Jobs directly related to History include:
- Academic researcher
- Heritage manager
- Historic buildings inspector/conservation officer
- Museum education officer
- Museum/gallery curator
- Museum/gallery exhibitions officer
- Secondary school Teacher
History Curriculum Statement
“Those who cannot remember the past are condemned to repeat it” – George Santayana
The History department’s aim is to ensure that all students leave Haven High with the ability to ask perceptive questions, think critically, weigh evidence, and come to their own judgements. Our Key Stage 3 curriculum aims to develop their understanding of the world we live in as well as their rights and responsibilities as modern citizens. When thinking about our Key Stage 3 curriculum we wanted students to not only begin to gain the skills needed at GCSE level but to also ensure that if they did not choose to pursue history into Key Stage 4 that they would finish their history studies with a broad overview of different historical events that are relevant to their modern lives, with examples such as protest and their rights to freedom of speech, as well as local history to develop their understanding of the area in which they live.
Our overall intent is to ensure students leave Haven High with the tools and fundamental knowledge to be responsible global citizens. As a subject, we want to ensure students gain an understanding of how human behaviour has shaped the world we live in and what rights and responsibilities they have in order to ensure that past mistakes are not repeated and that moral values are upheld.
The history curriculum is a mixture between knowledge and transferable skills. We want students to build up their ability to ask weigh evidence and come to their own judgements on different topics.
IMPLEMENATION OF EDUCATION IN HISTORY
Our KS3 curriculum is based on three broad concepts: Historical Skills, Historical Knowledge and Historical Understanding. These are largely based on the ongoing criteria of Assessment Objectives at KS4.
We study history at a local, national and global level in line with the national curriculum. In year 7, students start with basic historical skills that are part of a broader ‘Humanities’ curriculum based around themes.

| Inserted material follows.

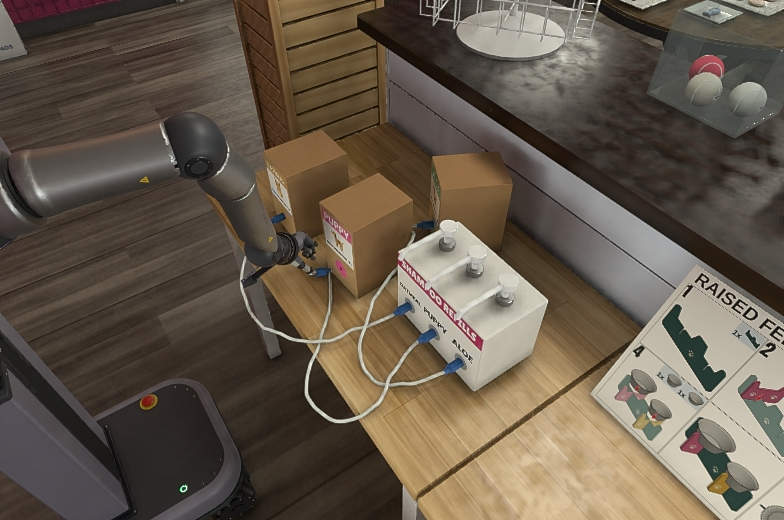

Year 8 has been re-designed for 2019-20 academic year. We have made the decision to move away from the ‘traditional’ year 8 topics associated with a chronological study of the 21st century and take on a more broad approach that encompasses the thematic nature of the GCSE specification whilst covering topics that are relatable in the 21st century. The topics we have chosen to cover are a local history study looking at Boston and Lincolnshire with a focus on migration, the history of terrorism and how it impacts us in the modern day, protest and change and how different groups and people have achieved change through different methods of protest, the changing nature of warfare over time, the Holocaust (which is a compulsory unit), as well as a project which students will undertake in the last term. These topics are designed to develop students understanding of how the modern world has developed as well as teaching them the skills needed to achieve at GCSE level.
For the last two years students at Haven High have followed the AQA history specification. This is a single tier entry and the option to take history is open to everyone. Subject choices have changed for the current cohort which is a decision that was made by the previous Head of Humanities. Numbers of students taking history GCSE at Haven High have declined in the last 2 years.
Year 9 is a transition year for students to begin to introduce them to GCSE skills and content. In year 9 students will study two of their four units which covers paper 2 in the exam. These are Health and the People and Elizabethan England. We have chosen to teach these units first as students need only consider the usefulness of one source and argue how convincing one interpretation is. These skills progress in paper 1 which is taught in year 10. As part of the Elizabethan England study students must undertake a site study which changes every year. Where possible we aim to ensure students can visit this site. As part of the Health and the People unit we are looking at running an annual trip to the Science Museum and Operating Theatre Museum in London.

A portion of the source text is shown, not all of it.